The unions – faced with a significant disenfranchisement under Miliband’s plans post-Falkirk – are not minded to go on funding a party committed to austerity.

Meanwhile, the Blairite wing of the party is on a quiet offensive against Miliband. Jim Murphy’s victory in Scotland, and Blair’s “nudge” in the Economist are just two symptoms of this.

On top of this though, the coalition is now split over the future scale of austerity, Miliband knows it remains a toxic issue for Labour.

So for Labour, 2015 is a win-or-bust year.

If the party wins, it looks like it will be narrowly and very likely with the SNP holding the balance of power.
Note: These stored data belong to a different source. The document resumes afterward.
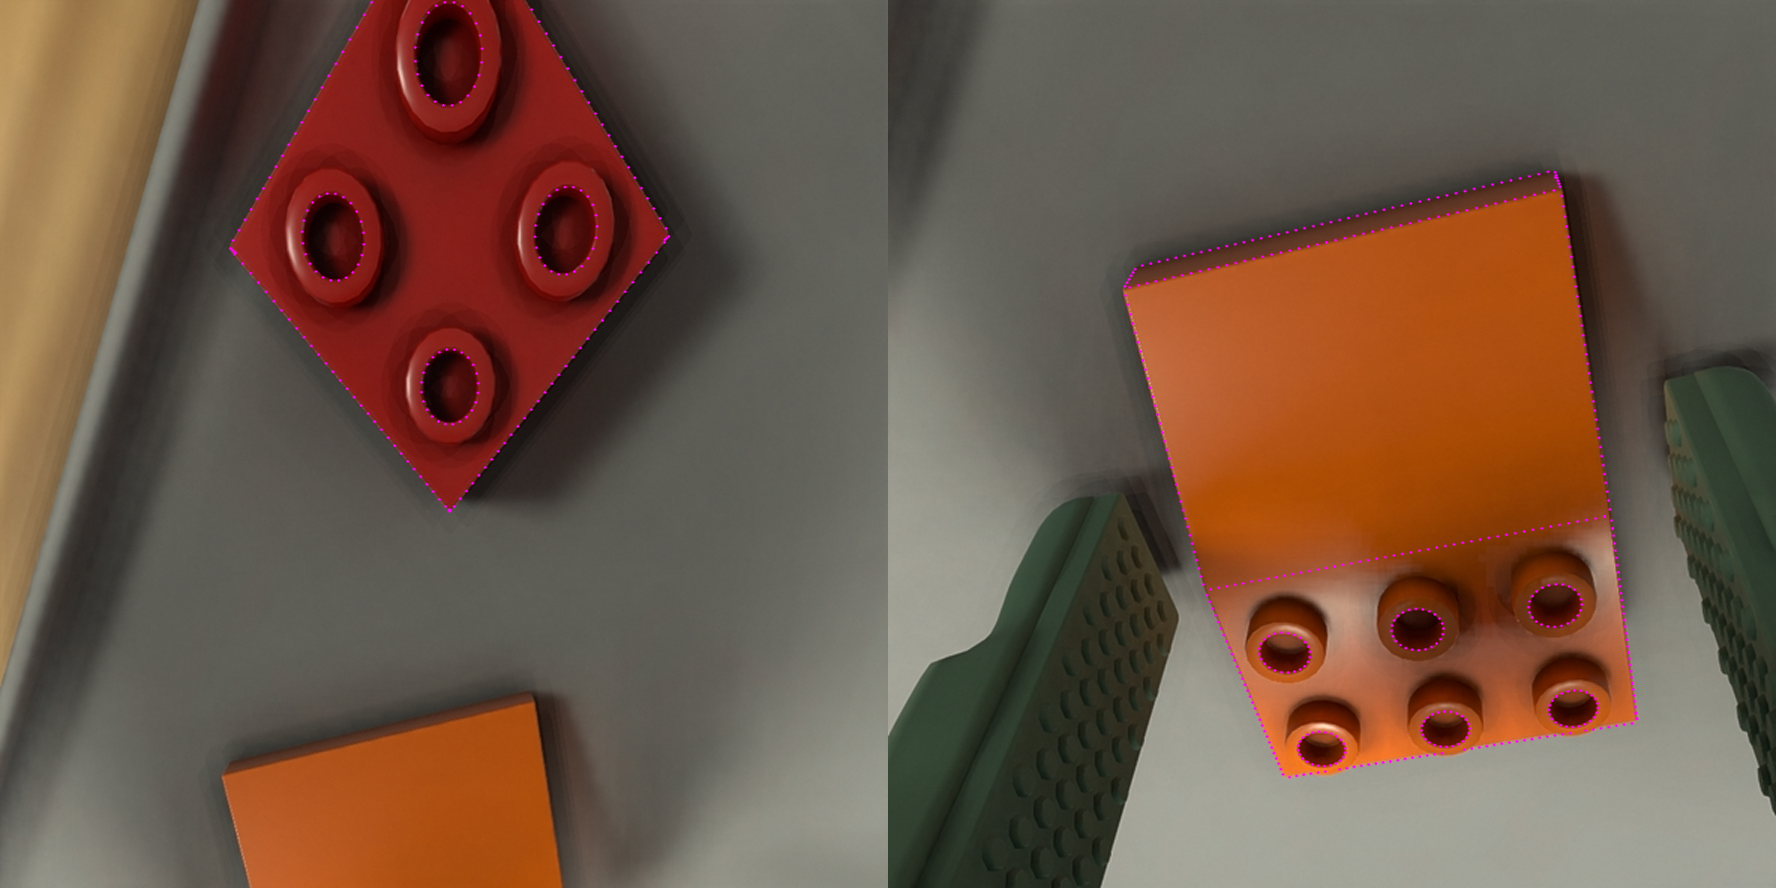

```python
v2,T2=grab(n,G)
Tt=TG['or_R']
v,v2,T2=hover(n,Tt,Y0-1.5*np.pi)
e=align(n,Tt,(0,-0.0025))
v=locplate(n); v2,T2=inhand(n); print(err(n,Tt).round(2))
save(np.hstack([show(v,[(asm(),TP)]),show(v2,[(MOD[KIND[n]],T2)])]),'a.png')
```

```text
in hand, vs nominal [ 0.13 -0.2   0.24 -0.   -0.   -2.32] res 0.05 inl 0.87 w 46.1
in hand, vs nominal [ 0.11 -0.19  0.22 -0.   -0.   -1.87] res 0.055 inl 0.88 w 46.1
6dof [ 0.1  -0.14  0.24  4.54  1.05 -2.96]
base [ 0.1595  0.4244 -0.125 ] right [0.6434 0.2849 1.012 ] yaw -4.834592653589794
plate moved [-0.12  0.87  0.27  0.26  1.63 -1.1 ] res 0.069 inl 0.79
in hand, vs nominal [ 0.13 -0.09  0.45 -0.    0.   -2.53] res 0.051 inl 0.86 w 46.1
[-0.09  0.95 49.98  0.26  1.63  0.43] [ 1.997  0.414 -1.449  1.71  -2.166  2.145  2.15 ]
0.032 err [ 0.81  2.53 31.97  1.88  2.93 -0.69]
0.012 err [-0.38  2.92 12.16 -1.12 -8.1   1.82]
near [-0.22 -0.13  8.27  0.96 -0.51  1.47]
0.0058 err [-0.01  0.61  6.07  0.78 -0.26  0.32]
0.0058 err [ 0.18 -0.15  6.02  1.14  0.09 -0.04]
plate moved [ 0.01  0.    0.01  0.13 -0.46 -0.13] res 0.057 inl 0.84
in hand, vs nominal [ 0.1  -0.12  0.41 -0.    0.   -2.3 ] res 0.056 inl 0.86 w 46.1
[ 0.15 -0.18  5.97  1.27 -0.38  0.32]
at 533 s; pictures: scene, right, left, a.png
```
Then Labour would have to choose between a more radical autonomy plan for Scotland or getting rid of Trident as the price for SNP support.

If you think of the scale of cuts Labour has implicitly signed up to, there is no way the SNP is going to taint itself with voting for the first Ed Balls budget without extracting a major exemptions for Scotland.

Paddy Power currently has it on 4/1 for there two be two elections in 2015 – that is, for neither Labour nor the Tories to be able to form a coalition.

But if Labour loses, the forces of fragmentation beneath the surface are large: there is not exactly a plan, but more like an implicit understanding that the left and the Blairites will combine to get rid of Ed Milband if Labour fails to become the largest party.

Think a figure like Jon Cruddas or Tom Watson as deputy leader, with an as-yet-unspecified Progress frontbencher as leader.

The unions meanwhile, particularly Unite, are watching developments in Spain and Greece carefully: there the main socialist parties have been eviscerated by support for austerity and are now being replaced by young, trendy, left-wing parties whose leaders can not only eat street food but look cool doing so.

Though there is no British Podemos – yet – senior frontbenchers are already worried about Labour’s middle class and youth vote bleeding away to the Greens in two or three key constituencies.

Miliband’s only secret weapon is Ukip. It may look like Nigel Farage is a threat to Labour in some of its heartlands, but the electoral logic still looks more like Ukip will seriously damage the Conservatives in key constituencies.